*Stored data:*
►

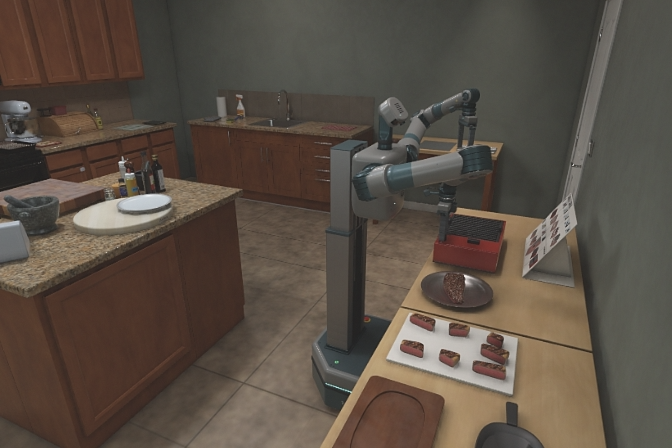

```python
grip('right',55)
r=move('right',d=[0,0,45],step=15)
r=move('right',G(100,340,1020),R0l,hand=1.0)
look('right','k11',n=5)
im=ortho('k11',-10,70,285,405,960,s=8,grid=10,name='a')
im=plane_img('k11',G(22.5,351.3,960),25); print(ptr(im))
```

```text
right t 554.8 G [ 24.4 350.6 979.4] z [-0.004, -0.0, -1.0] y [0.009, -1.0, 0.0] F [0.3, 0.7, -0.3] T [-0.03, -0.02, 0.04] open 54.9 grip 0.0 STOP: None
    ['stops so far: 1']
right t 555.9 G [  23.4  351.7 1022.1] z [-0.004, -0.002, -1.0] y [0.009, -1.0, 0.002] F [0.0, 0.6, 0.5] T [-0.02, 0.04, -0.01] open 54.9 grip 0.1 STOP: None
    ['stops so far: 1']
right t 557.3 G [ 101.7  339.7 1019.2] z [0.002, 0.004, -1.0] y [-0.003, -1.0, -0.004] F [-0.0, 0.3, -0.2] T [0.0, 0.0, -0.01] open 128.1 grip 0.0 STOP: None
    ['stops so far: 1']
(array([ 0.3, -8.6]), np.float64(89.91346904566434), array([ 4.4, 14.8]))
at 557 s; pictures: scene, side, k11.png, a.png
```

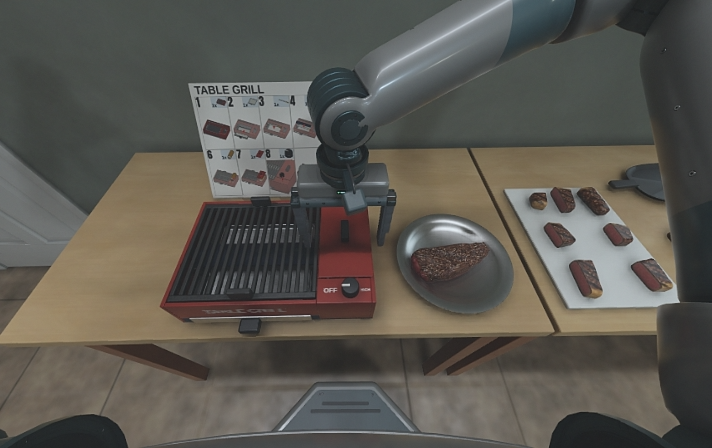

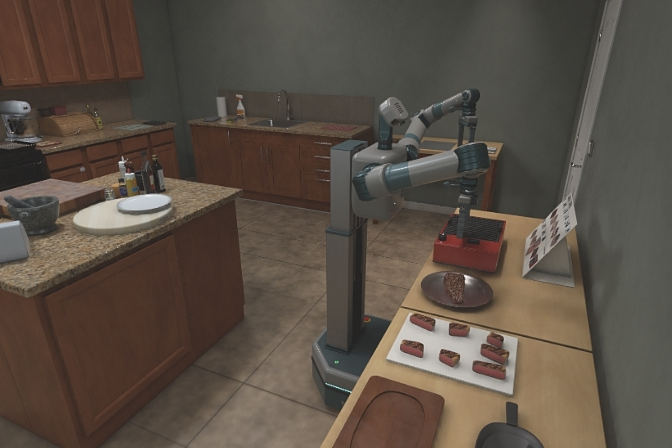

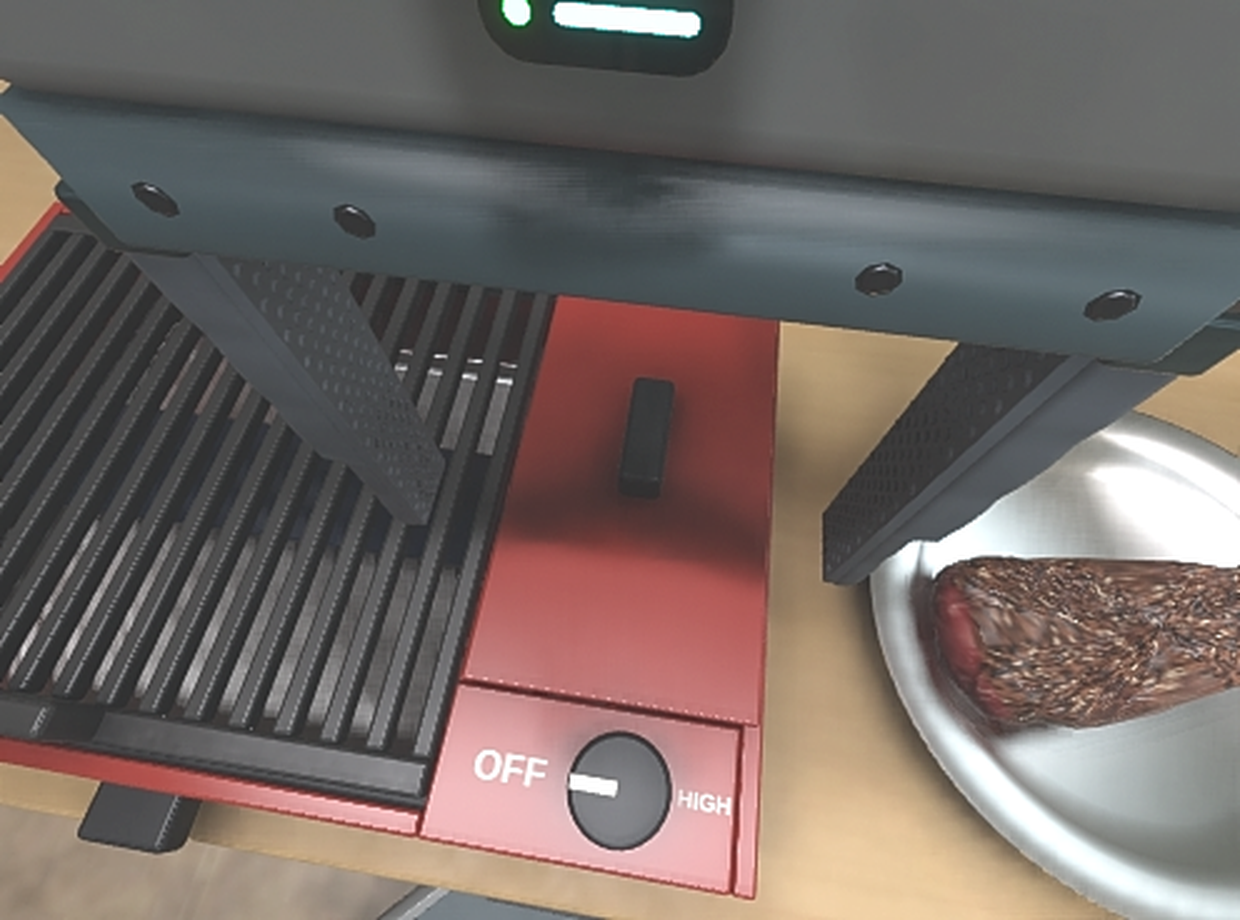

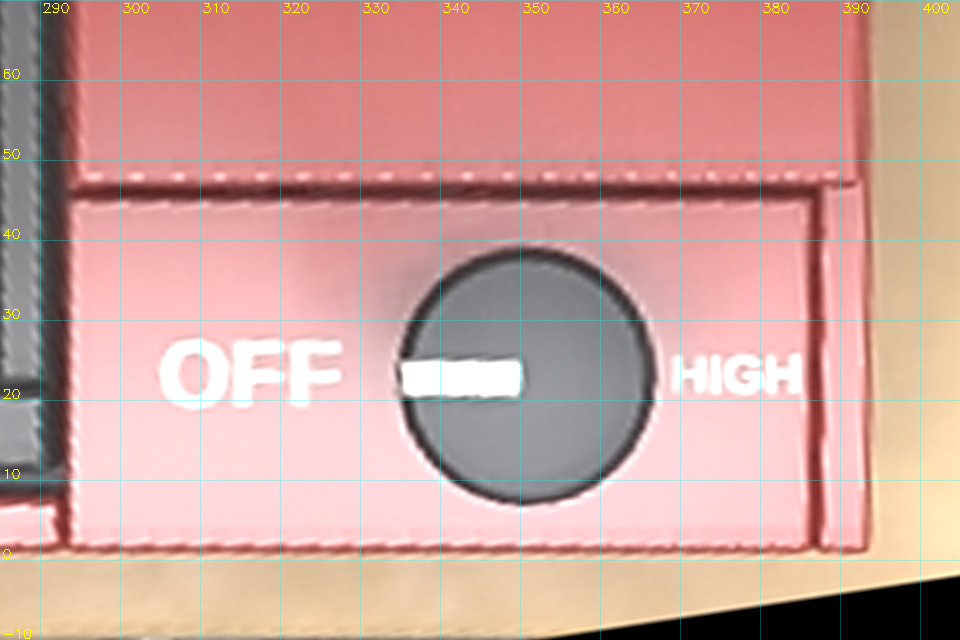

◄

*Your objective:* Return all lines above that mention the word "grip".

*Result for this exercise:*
grip('right',55)
right t 554.8 G [ 24.4 350.6 979.4] z [-0.004, -0.0, -1.0] y [0.009, -1.0, 0.0] F [0.3, 0.7, -0.3] T [-0.03, -0.02, 0.04] open 54.9 grip 0.0 STOP: None
right t 555.9 G [  23.4  351.7 1022.1] z [-0.004, -0.002, -1.0] y [0.009, -1.0, 0.002] F [0.0, 0.6, 0.5] T [-0.02, 0.04, -0.01] open 54.9 grip 0.1 STOP: None
right t 557.3 G [ 101.7  339.7 1019.2] z [0.002, 0.004, -1.0] y [-0.003, -1.0, -0.004] F [-0.0, 0.3, -0.2] T [0.0, 0.0, -0.01] open 128.1 grip 0.0 STOP: None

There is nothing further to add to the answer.